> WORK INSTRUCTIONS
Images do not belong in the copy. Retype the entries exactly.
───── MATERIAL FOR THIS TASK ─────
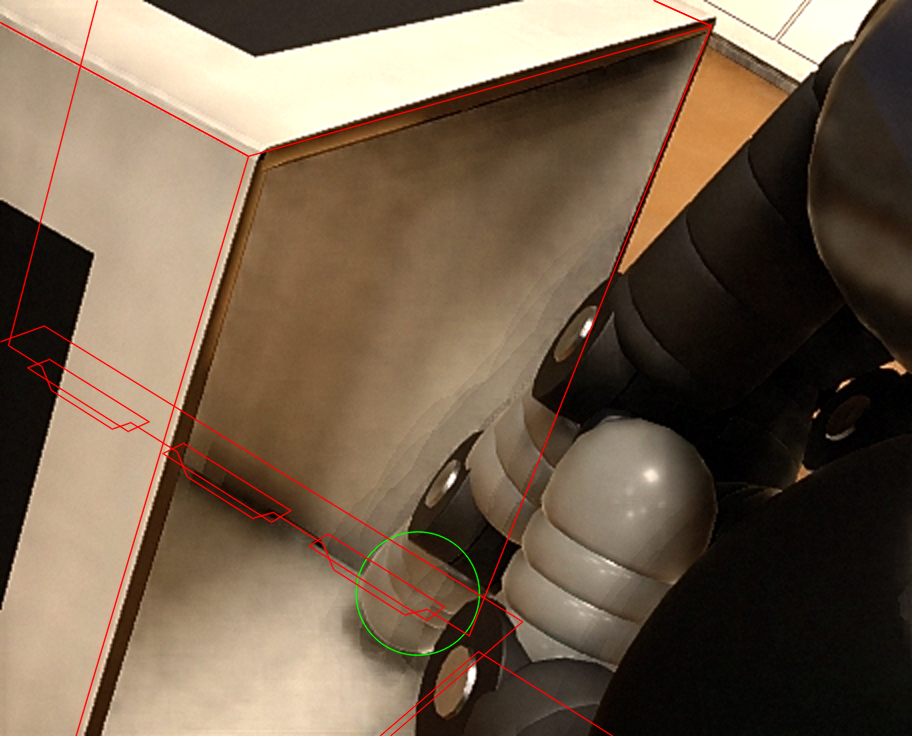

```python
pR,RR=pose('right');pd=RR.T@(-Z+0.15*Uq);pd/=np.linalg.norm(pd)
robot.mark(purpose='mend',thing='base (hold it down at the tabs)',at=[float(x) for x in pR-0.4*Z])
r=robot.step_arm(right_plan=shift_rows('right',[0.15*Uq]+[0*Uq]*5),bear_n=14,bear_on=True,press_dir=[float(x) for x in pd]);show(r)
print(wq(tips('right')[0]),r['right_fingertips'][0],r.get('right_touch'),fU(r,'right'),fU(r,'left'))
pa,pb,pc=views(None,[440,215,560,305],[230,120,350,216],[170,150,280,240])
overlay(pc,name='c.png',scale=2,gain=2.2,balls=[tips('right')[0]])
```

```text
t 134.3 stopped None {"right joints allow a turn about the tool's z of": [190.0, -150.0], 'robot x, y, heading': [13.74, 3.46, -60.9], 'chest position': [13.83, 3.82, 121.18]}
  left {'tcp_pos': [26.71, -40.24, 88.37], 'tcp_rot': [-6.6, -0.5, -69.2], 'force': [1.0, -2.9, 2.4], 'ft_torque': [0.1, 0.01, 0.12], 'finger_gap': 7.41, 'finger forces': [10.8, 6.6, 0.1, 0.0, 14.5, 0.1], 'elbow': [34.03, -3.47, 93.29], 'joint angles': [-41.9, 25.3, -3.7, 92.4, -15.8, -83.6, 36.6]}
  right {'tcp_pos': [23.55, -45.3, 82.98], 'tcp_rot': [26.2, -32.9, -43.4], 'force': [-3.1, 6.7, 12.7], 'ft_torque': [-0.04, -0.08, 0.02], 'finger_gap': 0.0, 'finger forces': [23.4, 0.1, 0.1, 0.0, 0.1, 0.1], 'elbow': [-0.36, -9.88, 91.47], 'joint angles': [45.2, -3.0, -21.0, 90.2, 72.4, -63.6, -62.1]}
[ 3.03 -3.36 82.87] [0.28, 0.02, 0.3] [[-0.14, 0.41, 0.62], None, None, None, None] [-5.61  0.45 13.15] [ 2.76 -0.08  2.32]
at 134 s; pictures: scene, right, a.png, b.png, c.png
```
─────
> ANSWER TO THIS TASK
```python
pR,RR=pose('right');pd=RR.T@(-Z+0.15*Uq);pd/=np.linalg.norm(pd)
robot.mark(purpose='mend',thing='base (hold it down at the tabs)',at=[float(x) for x in pR-0.4*Z])
r=robot.step_arm(right_plan=shift_rows('right',[0.15*Uq]+[0*Uq]*5),bear_n=14,bear_on=True,press_dir=[float(x) for x in pd]);show(r)
print(wq(tips('right')[0]),r['right_fingertips'][0],r.get('right_touch'),fU(r,'right'),fU(r,'left'))
pa,pb,pc=views(None,[440,215,560,305],[230,120,350,216],[170,150,280,240])
overlay(pc,name='c.png',scale=2,gain=2.2,balls=[tips('right')[0]])
```

```text
t 134.3 stopped None {"right joints allow a turn about the tool's z of": [190.0, -150.0], 'robot x, y, heading': [13.74, 3.46, -60.9], 'chest position': [13.83, 3.82, 121.18]}
  left {'tcp_pos': [26.71, -40.24, 88.37], 'tcp_rot': [-6.6, -0.5, -69.2], 'force': [1.0, -2.9, 2.4], 'ft_torque': [0.1, 0.01, 0.12], 'finger_gap': 7.41, 'finger forces': [10.8, 6.6, 0.1, 0.0, 14.5, 0.1], 'elbow': [34.03, -3.47, 93.29], 'joint angles': [-41.9, 25.3, -3.7, 92.4, -15.8, -83.6, 36.6]}
  right {'tcp_pos': [23.55, -45.3, 82.98], 'tcp_rot': [26.2, -32.9, -43.4], 'force': [-3.1, 6.7, 12.7], 'ft_torque': [-0.04, -0.08, 0.02], 'finger_gap': 0.0, 'finger forces': [23.4, 0.1, 0.1, 0.0, 0.1, 0.1], 'elbow': [-0.36, -9.88, 91.47], 'joint angles': [45.2, -3.0, -21.0, 90.2, 72.4, -63.6, -62.1]}
[ 3.03 -3.36 82.87] [0.28, 0.02, 0.3] [[-0.14, 0.41, 0.62], None, None, None, None] [-5.61  0.45 13.15] [ 2.76 -0.08  2.32]
at 134 s; pictures: scene, right, a.png, b.png, c.png
```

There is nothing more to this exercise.